KristiyanGK avatar Aug 12 '20 11:08 KristiyanGK

@KristiyanGK Unfortunately, this lives in a private repo. I think I should transfer this issue to that repo, which will make it invisible to you. After, I do so, feel free to file a new issue here, and mention me and I'll link them. Does that sound fair?

Hopefully, the other repo will become public, at least for issue tracking soon enough.

TravisEz13 avatar Aug 14 '20 16:08 TravisEz13

It appears to me (having done some debugging with VS Code) that (part of) the bug is here:

$listPSModuleFolders = $env:PSModulePath.Split(":")

It's splitting on :, but $PSModulePath is ;-separated on Windows, isn't it?

ghost avatar Aug 28 '20 18:08 ghost

Yup... it should be using [System.IO.Path]::PathSeparator for compatibility 😕

vexx32 avatar Aug 28 '20 21:08 vexx32

I think what I mentioned in my previous comment is actually an unrelated problem. Having done a lot more debugging, I think I've tracked the problem to Invoke-DscClassBasedResource. This function (among other things) does

    $iss = [System.Management.Automation.Runspaces.InitialSessionState]::CreateDefault2()
    $powershell = [PowerShell]::Create($iss)
    $script = @"
using module $path

Write-Host -Message ([$type]::new | out-string)
return [$type]::new()
"@


    $null= $powershell.AddScript($script)
    $dscType=$powershell.Invoke() | Select-object -First 1

Essentially, it's creating an entirely new PowerShell session as if it were a host application, and then using it to execute a script with a using module (to make importing classes work) of the resource provider module which then returns an instance of the resource class.

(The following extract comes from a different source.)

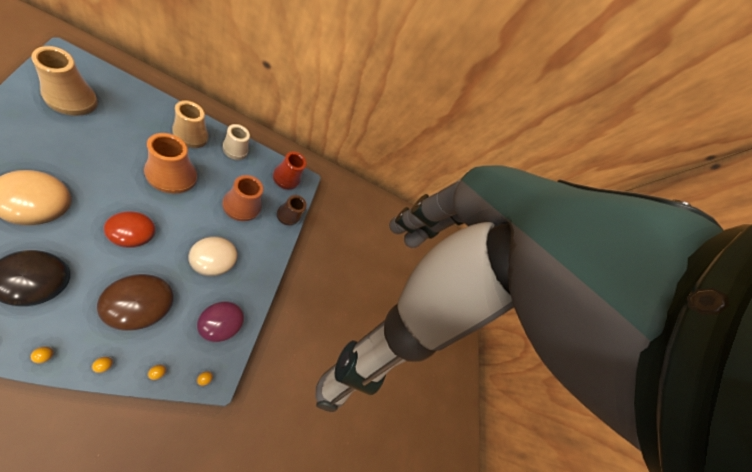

From one perspective, it seems like it would be a lot easier to just use a script block rather than this hosting-PowerShell-in-PowerShell craziness, but the actual cause of the problem appears to be that the path is unquoted in the script, so, e.g. C:\Program Files\WindowsPowerShell\Modules\SomeModule is interpreted as using module C:\Program and then an expected semicolon or newline parse error happens.

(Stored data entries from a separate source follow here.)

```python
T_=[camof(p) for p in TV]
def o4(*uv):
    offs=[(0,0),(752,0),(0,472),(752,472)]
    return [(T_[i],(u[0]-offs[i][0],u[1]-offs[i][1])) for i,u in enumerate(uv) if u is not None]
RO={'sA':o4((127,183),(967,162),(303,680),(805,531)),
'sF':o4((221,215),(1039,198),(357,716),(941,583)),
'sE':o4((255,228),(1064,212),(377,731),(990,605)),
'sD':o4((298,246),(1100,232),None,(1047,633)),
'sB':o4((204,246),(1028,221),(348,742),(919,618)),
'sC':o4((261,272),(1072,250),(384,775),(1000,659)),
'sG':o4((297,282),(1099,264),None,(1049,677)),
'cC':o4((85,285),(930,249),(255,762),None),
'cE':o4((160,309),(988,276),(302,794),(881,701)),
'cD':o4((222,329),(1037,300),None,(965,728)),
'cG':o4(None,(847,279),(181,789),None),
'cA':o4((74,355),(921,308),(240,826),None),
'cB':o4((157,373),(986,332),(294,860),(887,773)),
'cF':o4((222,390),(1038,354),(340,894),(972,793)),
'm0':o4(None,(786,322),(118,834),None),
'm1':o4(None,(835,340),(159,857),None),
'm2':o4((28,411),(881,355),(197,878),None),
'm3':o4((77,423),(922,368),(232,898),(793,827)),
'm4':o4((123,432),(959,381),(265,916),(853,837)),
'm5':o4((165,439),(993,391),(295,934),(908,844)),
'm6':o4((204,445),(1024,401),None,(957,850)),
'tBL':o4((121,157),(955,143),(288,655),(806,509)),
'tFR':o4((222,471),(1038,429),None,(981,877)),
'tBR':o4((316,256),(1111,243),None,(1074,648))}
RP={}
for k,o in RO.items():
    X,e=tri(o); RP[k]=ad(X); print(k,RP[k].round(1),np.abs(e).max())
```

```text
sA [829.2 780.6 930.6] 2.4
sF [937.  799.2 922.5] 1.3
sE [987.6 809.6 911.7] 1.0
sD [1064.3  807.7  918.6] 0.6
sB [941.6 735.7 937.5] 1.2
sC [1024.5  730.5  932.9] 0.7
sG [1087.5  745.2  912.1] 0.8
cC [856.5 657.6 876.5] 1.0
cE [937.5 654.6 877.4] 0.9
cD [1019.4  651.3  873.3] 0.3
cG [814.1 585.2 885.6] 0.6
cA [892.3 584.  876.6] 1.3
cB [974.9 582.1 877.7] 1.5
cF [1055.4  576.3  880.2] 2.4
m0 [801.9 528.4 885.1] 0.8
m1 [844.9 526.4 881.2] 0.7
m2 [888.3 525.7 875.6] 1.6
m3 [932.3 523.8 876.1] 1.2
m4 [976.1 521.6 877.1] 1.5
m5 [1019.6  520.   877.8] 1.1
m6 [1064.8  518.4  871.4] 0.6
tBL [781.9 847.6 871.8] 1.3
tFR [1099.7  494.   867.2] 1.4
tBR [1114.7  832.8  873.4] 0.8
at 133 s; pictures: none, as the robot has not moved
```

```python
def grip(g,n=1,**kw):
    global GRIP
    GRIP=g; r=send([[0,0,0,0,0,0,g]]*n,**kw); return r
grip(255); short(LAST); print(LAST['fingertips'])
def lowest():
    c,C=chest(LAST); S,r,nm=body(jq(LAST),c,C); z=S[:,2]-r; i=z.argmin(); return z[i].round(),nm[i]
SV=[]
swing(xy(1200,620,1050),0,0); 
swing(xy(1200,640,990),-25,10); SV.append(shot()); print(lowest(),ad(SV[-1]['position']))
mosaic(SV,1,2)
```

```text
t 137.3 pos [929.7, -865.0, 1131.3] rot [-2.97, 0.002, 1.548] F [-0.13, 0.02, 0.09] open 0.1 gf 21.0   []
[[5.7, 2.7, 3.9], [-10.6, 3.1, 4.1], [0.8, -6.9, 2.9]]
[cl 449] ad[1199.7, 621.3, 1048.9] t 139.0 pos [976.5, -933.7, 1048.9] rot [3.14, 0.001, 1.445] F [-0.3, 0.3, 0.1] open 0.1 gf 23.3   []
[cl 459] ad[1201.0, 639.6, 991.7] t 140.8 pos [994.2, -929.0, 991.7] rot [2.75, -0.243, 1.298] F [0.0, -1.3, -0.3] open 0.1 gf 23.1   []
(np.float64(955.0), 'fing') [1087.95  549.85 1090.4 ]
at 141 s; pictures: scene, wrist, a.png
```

I think the best fix for this is probably the long-overdue engine modifications to make Import-Module work with classes, and then Invoke-DscClassBasedResource can be simplified enormously. Until that can be done, though, replacing the whole PS host thing with

$script = @"
using module "$path"
return [$type]::new()
"@
$dscType = & ([ScriptBlock]::Create($script))

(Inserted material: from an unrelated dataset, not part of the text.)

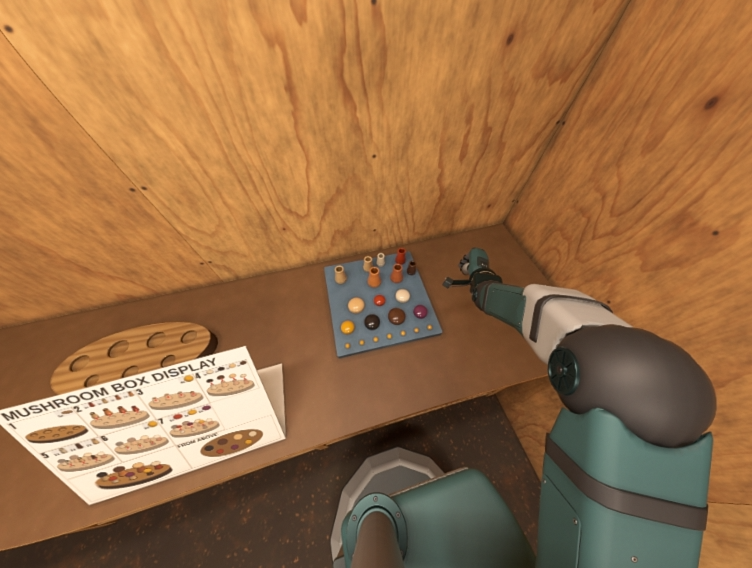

or similar should be a good fix. Testing it on my machine seems to indicate that it works. I would put in a PR, but as @TravisEz13 said above, PSDesiredStateConfiguration is a private repository.

ghost avatar Sep 04 '20 18:09 ghost

I should point out that, at least in my case, leaving the PowerShell-in-PowerShell thing in place and just fixing the quotes led to a bunch of other problems and crashed my script; it works fine with the script block.

ghost avatar Sep 04 '20 18:09 ghost

Hi, how is the plan here ? Also run into this

MaBauMeBad avatar May 26 '21 16:05 MaBauMeBad

This issue continues in the current version of PSDesiredStateConfiguration, and makes it impossible to use DSC correctly without locally patching the module for users who e.g. have their Documents folder redirected to OneDrive for Business (as some organizations require, and which, at least in the default configuration for US English, introduces a space into the path to the Documents folder and thus also the Documents\PowerShell\Modules directory where PowerShellGet installs per-user modules) and have installed DSC resource modules in per-user scope.

Does the PowerShell team plan to address this issue at some point in 2022?

ghost avatar Jan 18 '22 15:01 ghost

Any Update on this issue ? This is nearly 2 years old jet.